The musical instruments as “the remainder of exhibitions” seem to beacon an invisible border; the remnants are outside the border. Kim-Cohen stats that “sound art, as a discrete practice, is merely the remainder created by music closing off its borders to the extra-musical…Unlike sculpture, and to a lesser extent, cinema, music failed to recognize itself in its expanded situation. Instead, it judged the territory adopted by the expansion as alien and excluded it tout de suite. The term ‘sound art’ suggests the route of escape, the path of least resistance available to this errant practice.”(註6) It is in the intersection of “sound art” and “music” on this route of escape that we witness the option for “the extra-musical” be anti-musical or participartory in a diverse way, reversely expanding the realm of sound aesthetics and the practice of listening.

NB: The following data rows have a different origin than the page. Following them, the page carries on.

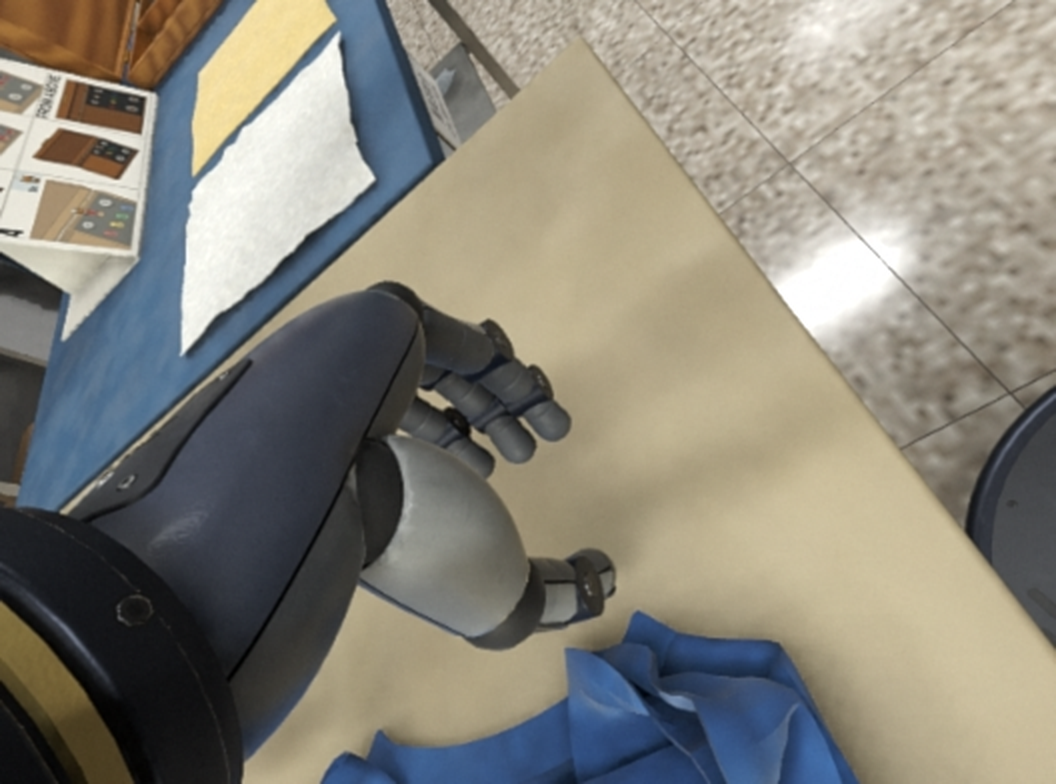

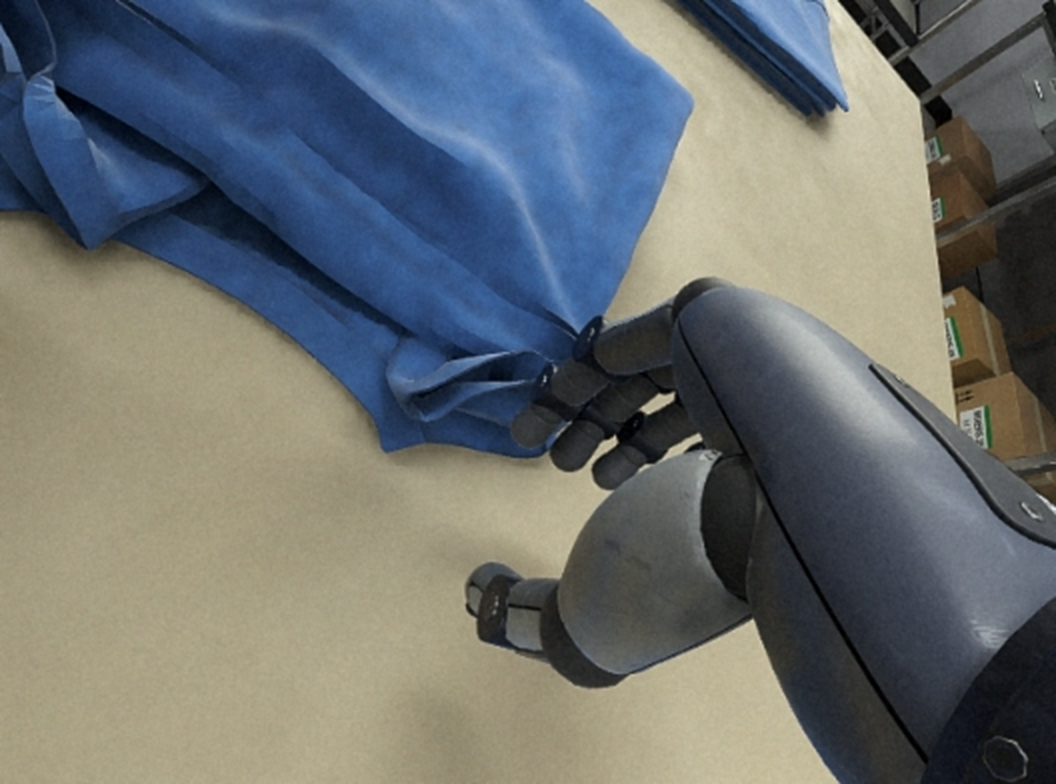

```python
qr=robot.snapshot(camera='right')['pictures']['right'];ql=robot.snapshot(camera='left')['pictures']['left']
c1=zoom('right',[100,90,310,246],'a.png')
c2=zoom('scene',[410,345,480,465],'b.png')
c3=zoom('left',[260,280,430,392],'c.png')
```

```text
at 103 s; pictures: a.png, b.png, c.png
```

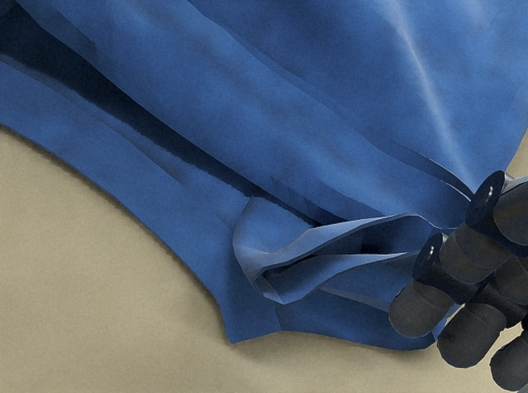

Both the karaoke videos of “Nobody Band #MOCA Taipei” on view at the entrance of the exhibition as well as the workshops and memory map of “Sweet Minor Keys” are examples of using production tools and the production process to re-consider sound practice. Their shared topic perhaps can be: how can individuals that have production tools (of a specific field) can create collective sounds? In these sound practices that focus on collaboration, both the museum staff advocating the equal rights to same-sex marriage and high school students majoring in restaurant management, who are not yet viewed as part of the labor force and are invited to design a song list for local memory, are given a certain degree of authorship; yet, this does not mean that the authorship of the artists disappears. Instead, their authorship becomes the final creator of “sound and speech as media and products that are interactive” –“treating music and sound as a formative method to fabricate the public site and body politics.”(註7) However, to communicate meanings has always been the primary function of music, which people have largely forgotten. Through these works, the curator’s avoidance of the term “sound art” also seems an approach of critiquing essentialist or “pure” sound creations.
In the contemporary aesthetic regime, where does the boundary between sound and other media lie? Who has the final say, the curator or the actual participants? Isaac Chong Wei’s “One Sound of the Futures” might have provided us a route for discussion. The artist does not consider himself a sound artist, and states that the artwork does not aim to create a “permanent monument” but to “transform hundreds of participants into standing, speaking sculptures.”(註8) Although the word “sculpture” is used in a metaphorical sense to mean the material, but as the practitioners of sound art have started to move from the symbolic to the real, can we then classify Chong’s work as sound art simply because it shares a foundation that manifests a growing similiarty to that of sculpture? A more extreme example, of course, would be the massive protest against Hong Kong’s Anti-Extradition Bill participated by more than a million people on June 9, 2019; and the other lage-scale demonstration on the 16th even reached two million protestors, exceeding the number of people in any political protests ever taken place in modern history. When a scoeity can make such astonishing “noises,” do we need artists to negotiate the sound of the “future” for us?(註9)
The answer to this question perhaps lies in the scale but the boundary maker of the noises. I am therefore reminded of Attali’s discussion of the origin of noise and its relation to ancient sacrificial rituals, which might be validated in a tragic way. However, even though we do not need artists to represent us or negotiate the “future” for us, does it mean that we do not need composers anymore? The answer is precisely the contrary. We will always need them to create music or extra-music because when political mobilization takes place, we can always detect the existence of the extra-musical.